The replacement of PM was complicated by the hemorrhage from the PM-pocket. Due to the use of a large-diameter mechanical electrode release system, significant local bleeding was observed both during electrode release and after the removal of the system. The patient lost 1000 mL of blood and the presence of fluid in the pericardium was observed (without the impending cardiac tamponade). The patient received intensive fluid therapy, 1 unit of erythrocyte concentrate, and noradrenaline via continuous i.v. infusion. In the following days, the patient remained stable and the control echocardiographies revealed no expansion of fluid in the pericardium. Prior to the procedure, she was neither taking anticoagulation nor antiplatelet medication.
On the second day after the procedure, the woman started to complain about pain, cyanosis and edema of her upper left limb. On closer examination, there was no palpable pulse detected on the left upper limb, but the warmth was preserved. The performed doppler ultrasonography revealed thrombosis of the left internal jugular, subclavian and axillary vein, as well occlusion of the left radial artery and a residual thrombus in the proximal part of the right internal jugular vein.
Anticoagulation treatment was initiated with rivaroxaban yielding clinical improvement. Taking the occlusion of the left radial artery into consideration, compression therapy of the left arm was not recommended, instead, the patient’s left upper limb was solely kept elevated. According to the vascular-surgical consultation that case posed no indication for invasive treatment of thrombosis and suggested continuation of the conservative management.
Discussion
The pathogenesis of venous obstruction is related to the presence of a foreign body, i.e., the pacemaker leads in the blood vessel which injures endothelium causing disturbance in laminar blood flow and therefore activates factors involved in the Virchow’s triad and subsequent thrombosis and/or fibrosis [3]. The risk factors of UEDVT consist of age over 40 years old, prior episodes of venous thromboembolism, cancer, family history of venous thromboembolism, New York Heart Association III or IV heart failure, arrhythmia, venous anomalies, tobacco smoking and use of oral contraception or hormone replacement therapy [7]. The most frequent cause is the catheterization of the central vein for constant drug administration, parenteral nutrition or inserting leads for PM [8].
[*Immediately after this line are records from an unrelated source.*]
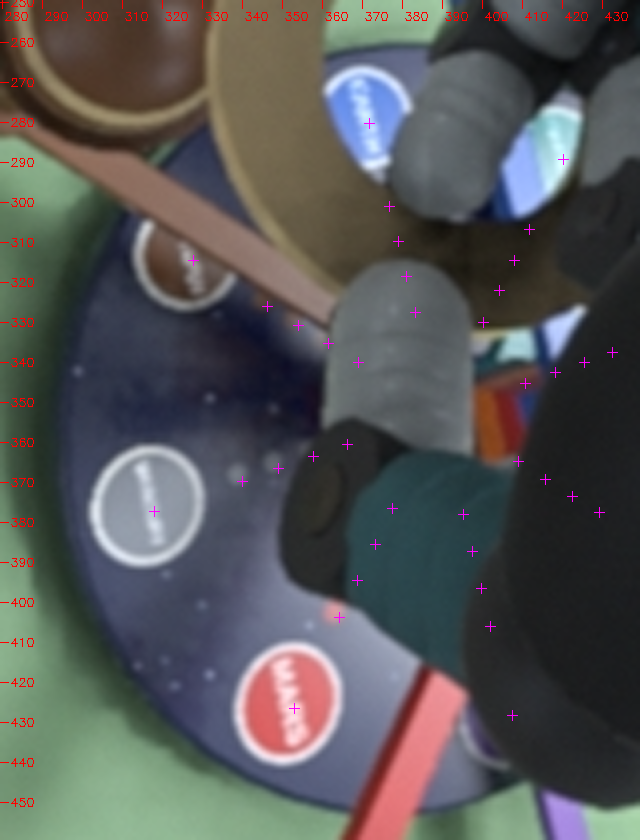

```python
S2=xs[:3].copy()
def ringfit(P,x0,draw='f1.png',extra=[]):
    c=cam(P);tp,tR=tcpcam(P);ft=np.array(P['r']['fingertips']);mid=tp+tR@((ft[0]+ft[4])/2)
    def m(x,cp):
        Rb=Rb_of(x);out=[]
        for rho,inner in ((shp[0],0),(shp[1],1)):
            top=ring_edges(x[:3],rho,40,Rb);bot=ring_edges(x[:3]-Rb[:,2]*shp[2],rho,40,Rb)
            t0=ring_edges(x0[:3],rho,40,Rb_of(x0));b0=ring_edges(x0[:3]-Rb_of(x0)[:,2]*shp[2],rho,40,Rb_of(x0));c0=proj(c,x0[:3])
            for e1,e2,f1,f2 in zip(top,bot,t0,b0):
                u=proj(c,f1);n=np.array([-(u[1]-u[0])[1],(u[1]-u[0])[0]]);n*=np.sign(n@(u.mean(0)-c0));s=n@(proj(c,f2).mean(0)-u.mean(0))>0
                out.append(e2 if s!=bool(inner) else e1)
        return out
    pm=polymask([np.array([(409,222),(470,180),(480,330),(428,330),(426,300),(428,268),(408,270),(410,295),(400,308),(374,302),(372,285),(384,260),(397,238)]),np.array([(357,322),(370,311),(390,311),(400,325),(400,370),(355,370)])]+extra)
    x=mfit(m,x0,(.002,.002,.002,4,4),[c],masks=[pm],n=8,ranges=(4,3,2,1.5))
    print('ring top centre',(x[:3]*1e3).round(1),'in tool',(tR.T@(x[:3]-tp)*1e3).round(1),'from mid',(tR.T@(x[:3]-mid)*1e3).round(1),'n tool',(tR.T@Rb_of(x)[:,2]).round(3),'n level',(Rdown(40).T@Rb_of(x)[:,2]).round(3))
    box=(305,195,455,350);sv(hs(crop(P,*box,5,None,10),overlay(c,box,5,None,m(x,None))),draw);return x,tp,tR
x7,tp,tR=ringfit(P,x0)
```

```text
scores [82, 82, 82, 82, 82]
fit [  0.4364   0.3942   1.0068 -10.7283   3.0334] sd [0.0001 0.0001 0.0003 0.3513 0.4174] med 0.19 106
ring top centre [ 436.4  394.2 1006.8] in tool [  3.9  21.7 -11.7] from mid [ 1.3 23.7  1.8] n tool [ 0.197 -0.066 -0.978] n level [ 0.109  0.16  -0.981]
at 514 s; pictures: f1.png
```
The UEDVT develops from several days to years after implantation of the device [8]. In the described case, several factors probably contributed to the development of thrombosis in a relatively short time after pacemaker implantation (after 2 days). Our patient is 57 years old, had no previous anticoagulation treatment, and has a negative family history of hemostatic disorders.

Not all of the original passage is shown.